In einer Nichtigkeitsbeschwerde an den Obersten Gerichtshof (OGH) kann etwa gerügt werden, dass während der Verhandlung formelle Fehler passiert sind oder im Urteil Beweise mangelhaft gewürdigt wurden. Weiters kann in einer Berufung eine niedrigere oder höhere Strafe gefordert werden. Der OGH kann die Verurteilung zur Gänze oder zum Teil aufheben. In diesem Fall kann er in der Sache selbst entscheiden oder sie zur erneuten Entscheidung an die erste Instanz zurückweisen. Der Prozess muss dann, im Umfang der Aufhebung, neu durchgeführt werden. So etwas ist etwa beim Bawag-Prozess passiert.

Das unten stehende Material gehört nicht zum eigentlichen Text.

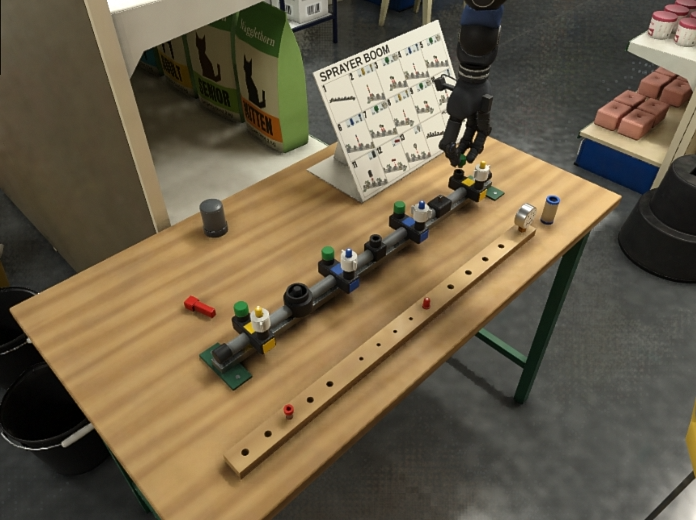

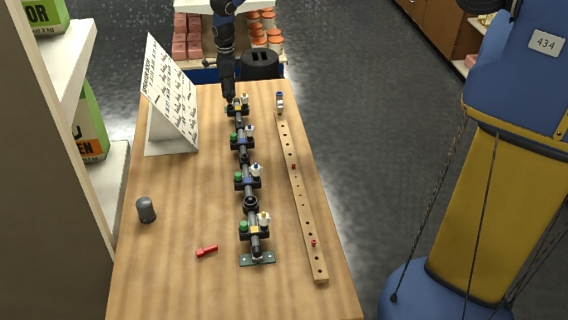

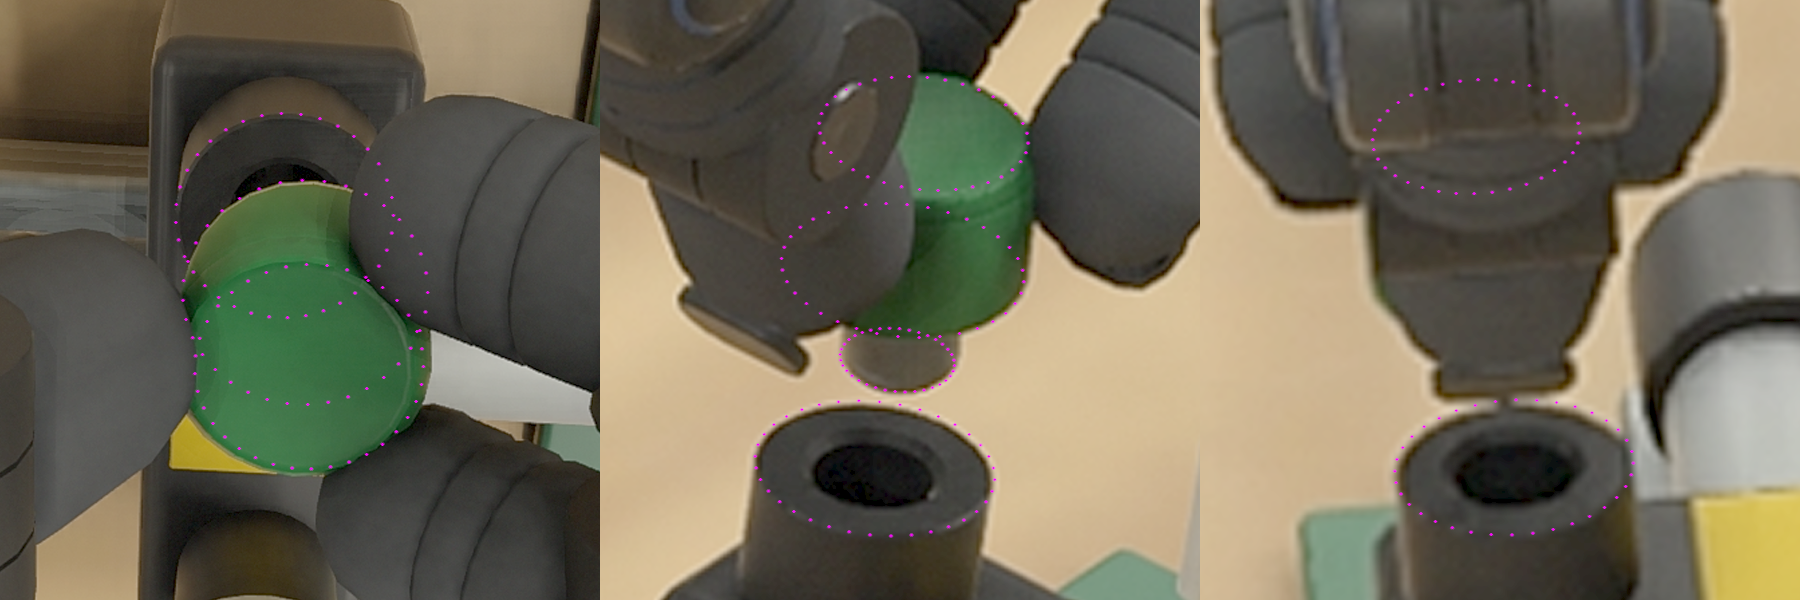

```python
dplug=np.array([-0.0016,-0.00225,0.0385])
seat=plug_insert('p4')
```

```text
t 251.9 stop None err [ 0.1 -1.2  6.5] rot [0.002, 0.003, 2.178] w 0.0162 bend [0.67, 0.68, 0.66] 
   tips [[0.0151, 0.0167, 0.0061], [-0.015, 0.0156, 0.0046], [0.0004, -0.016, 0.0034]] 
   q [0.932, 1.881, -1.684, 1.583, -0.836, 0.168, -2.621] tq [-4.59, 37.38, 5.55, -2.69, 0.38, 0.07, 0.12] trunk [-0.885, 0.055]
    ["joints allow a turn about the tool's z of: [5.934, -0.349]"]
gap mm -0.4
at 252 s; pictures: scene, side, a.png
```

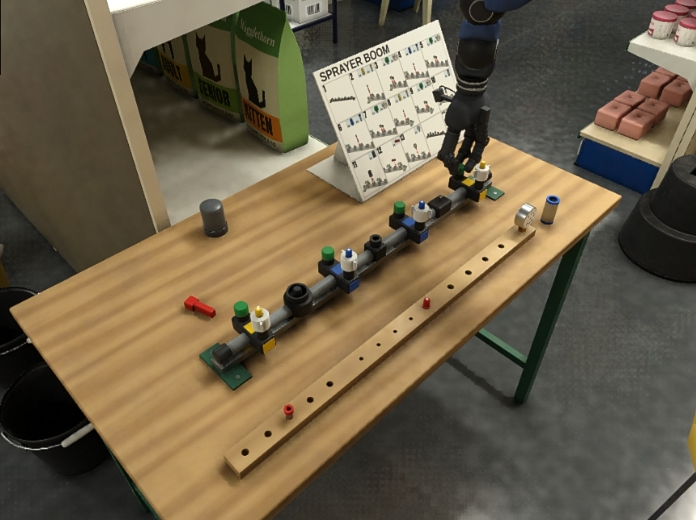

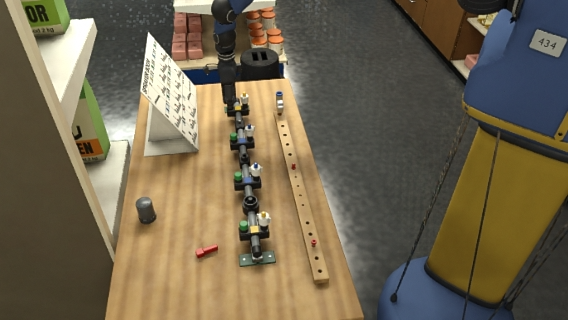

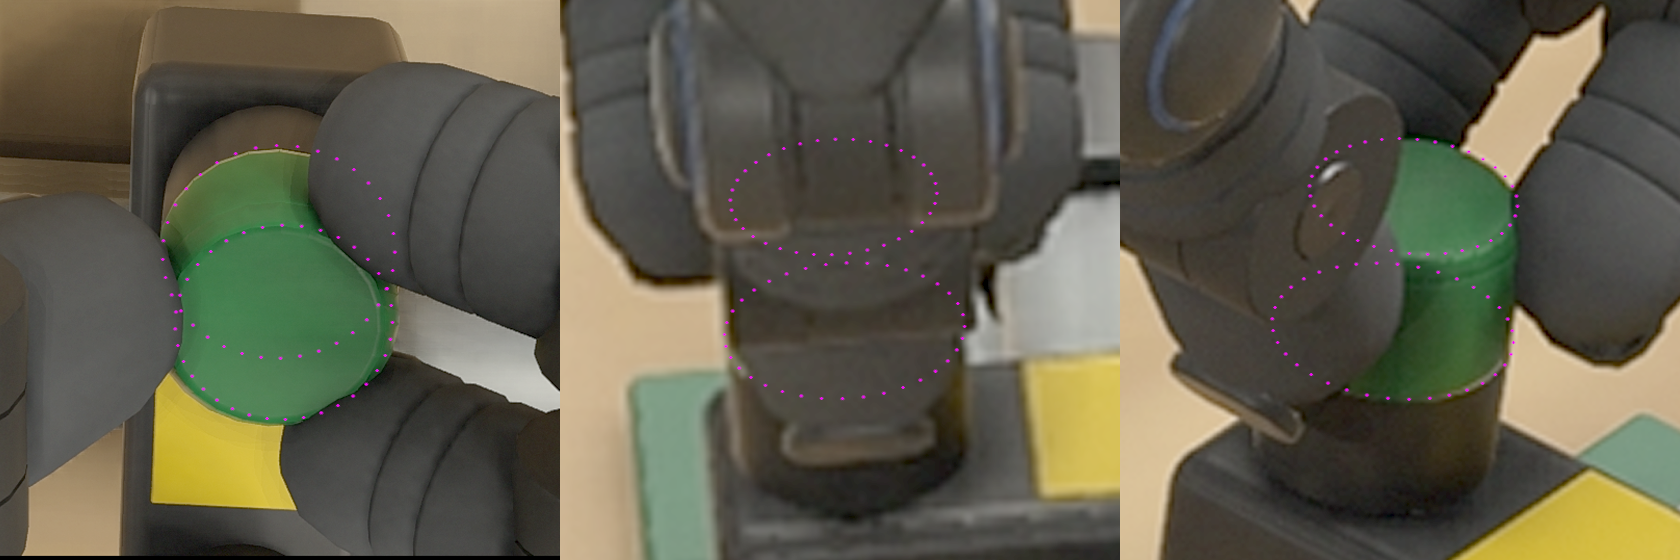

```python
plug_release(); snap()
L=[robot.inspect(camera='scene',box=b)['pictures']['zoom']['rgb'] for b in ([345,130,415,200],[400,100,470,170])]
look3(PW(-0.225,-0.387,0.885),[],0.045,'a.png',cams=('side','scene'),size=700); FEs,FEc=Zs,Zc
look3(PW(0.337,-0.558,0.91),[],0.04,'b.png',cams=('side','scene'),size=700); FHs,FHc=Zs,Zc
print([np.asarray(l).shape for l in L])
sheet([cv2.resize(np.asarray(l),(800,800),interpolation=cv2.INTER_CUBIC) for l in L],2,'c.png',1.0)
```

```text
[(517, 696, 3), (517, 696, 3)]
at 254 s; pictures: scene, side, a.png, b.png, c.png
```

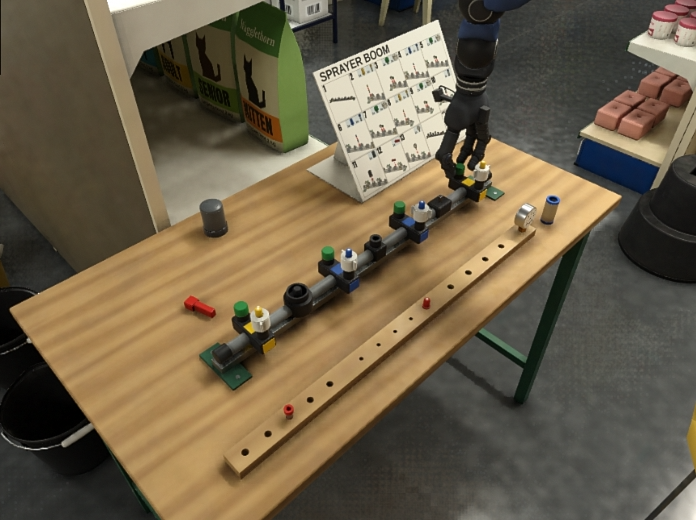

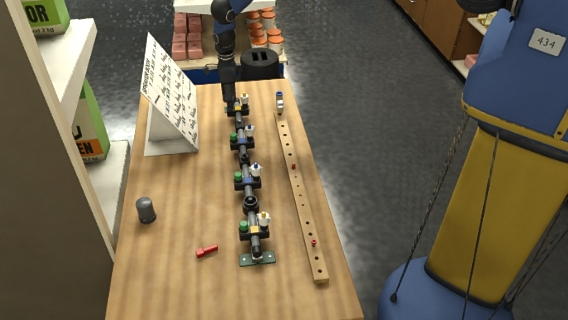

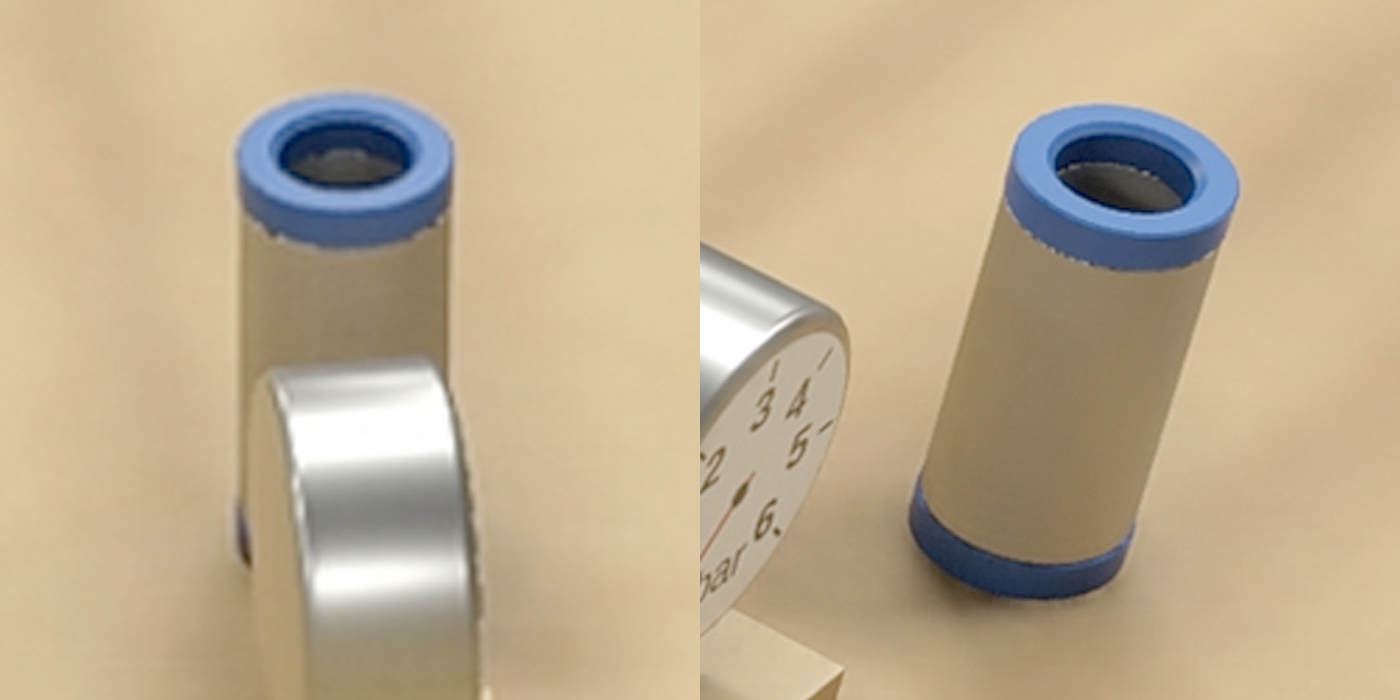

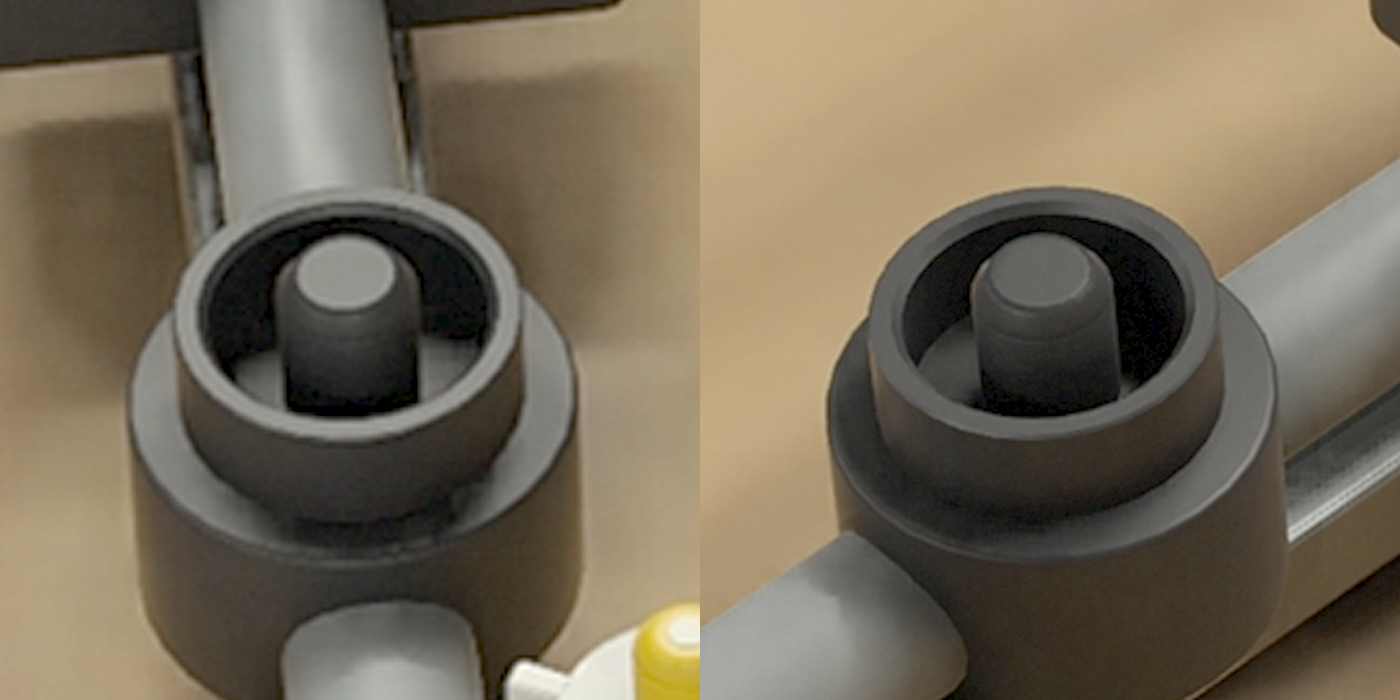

Der OGH kann das Urteil aber auch bestätigen, wodurch der Schuldspruch rechtskräftig wird. Bei einem Schuldspruch könnte anschließend noch die Strafhöhe reduziert oder erhöht werden, darüber entscheidet das Oberlandesgericht Wien.

Ainedter will weiters auch den Verfassungsgerichtshof einschalten. Dieser soll sich mit dem Verdacht der Befangenheit Hoheneckers befassen. Die Verteidigung hält die Richterin für befangen, weil ihr Ehemann im Vorfeld des Prozesses vorverurteilende Beiträge über Grasser im Internet veröffentlicht hat.

Inwiefern kann der EGMR noch eine Rolle spielen?

Möglich ist auch die Anrufung des Europäischen Gerichtshofs für Menschenrechte (EGMR). Er entscheidet, ob bei einem Verfahren die EMRK verletzt wurde. Zarbl sagte, er wollte für Meischberger den Weg zum EGMR beschreiten. Stellt der EGMR eine Verletzung der Menschenrechtskonvention fest, folgt allerdings nicht automatisch eine Wiederholung des Prozesses. In einem solchen Fall wäre der OGH am Zug: Er könnte das Strafverfahren erneuern und nochmals durchführen lassen. Eine Beschwerde an den EGMR hat auch keine aufschiebende Wirkung.

Welche Folgen kann das Urteil noch haben?

Dem Verfahren haben sich Privatbeteiligte angeschlossen, die von Grasser und anderen Angeklagten Ersatz verlangen. Der Schöffensenat sprach der Republik Österreich den Ersatz von rund 9,8 Millionen Euro zu. Sollte das Urteil rechtskräftig werden, kann der Bund von Grasser, Hochegger und Meischberger Ersatz verlangen. Hochegger befindet sich laut Medienberichten aber im Privatkonkurs.

Die CA Immo, die bei der Buwog-Privatisierung unterlag, wurde durch das Urteil auf den Zivilrechtsweg verwiesen. Sie hat gegen die Republik Österreich und das Land Kärnten bereits eine Schadenersatzklage eingebracht und macht einen Schaden von zwei Milliarden Euro geltend. Durch Grassers Verurteilung sieht sich die CA Immo in ihren Forderungen nun bestätigt.